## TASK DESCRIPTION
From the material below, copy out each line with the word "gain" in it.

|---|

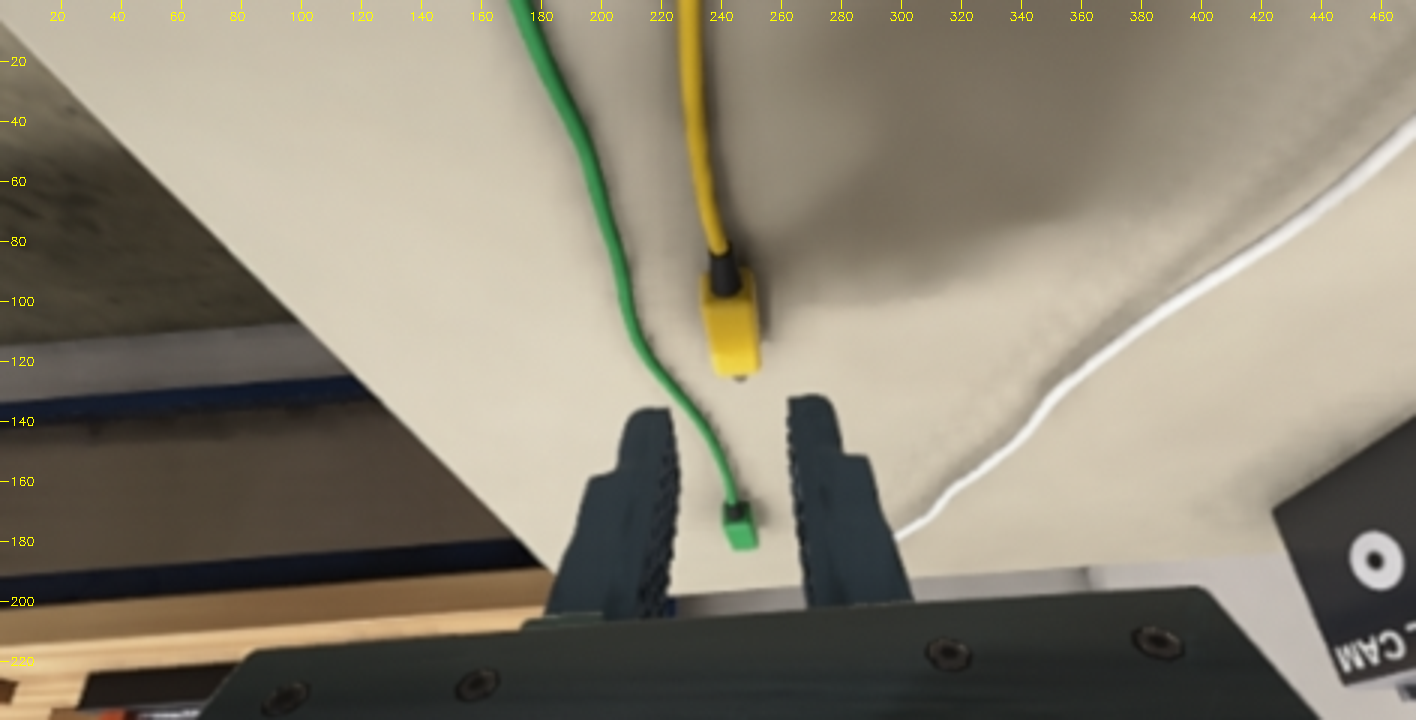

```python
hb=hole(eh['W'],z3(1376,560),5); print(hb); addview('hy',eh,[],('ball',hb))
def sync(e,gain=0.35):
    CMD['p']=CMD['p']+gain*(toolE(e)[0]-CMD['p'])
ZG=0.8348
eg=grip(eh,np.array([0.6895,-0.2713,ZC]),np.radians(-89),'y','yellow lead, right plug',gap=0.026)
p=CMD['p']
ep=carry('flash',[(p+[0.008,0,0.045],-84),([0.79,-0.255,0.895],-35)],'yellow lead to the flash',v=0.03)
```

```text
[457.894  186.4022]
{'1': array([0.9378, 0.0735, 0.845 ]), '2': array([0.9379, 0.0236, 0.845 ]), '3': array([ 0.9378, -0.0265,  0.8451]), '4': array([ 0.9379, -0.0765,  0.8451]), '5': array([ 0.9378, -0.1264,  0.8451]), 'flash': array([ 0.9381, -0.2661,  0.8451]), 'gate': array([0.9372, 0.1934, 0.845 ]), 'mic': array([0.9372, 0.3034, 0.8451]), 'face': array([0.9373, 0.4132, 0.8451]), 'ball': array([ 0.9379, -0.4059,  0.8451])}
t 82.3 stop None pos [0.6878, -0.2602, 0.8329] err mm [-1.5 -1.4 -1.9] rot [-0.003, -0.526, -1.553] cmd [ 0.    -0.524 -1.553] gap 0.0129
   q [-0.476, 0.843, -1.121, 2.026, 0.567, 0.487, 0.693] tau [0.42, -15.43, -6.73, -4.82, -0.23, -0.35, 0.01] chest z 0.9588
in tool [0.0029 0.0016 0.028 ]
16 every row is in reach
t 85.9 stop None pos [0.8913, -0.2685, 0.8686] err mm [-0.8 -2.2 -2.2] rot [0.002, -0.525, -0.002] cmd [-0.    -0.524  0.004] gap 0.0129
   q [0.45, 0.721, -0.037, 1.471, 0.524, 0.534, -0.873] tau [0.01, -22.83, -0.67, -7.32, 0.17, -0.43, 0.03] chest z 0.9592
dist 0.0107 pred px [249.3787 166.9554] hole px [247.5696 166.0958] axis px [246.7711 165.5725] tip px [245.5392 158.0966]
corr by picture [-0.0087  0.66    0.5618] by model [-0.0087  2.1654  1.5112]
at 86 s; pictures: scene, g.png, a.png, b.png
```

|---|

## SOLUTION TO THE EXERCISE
def sync(e,gain=0.35):
    CMD['p']=CMD['p']+gain*(toolE(e)[0]-CMD['p'])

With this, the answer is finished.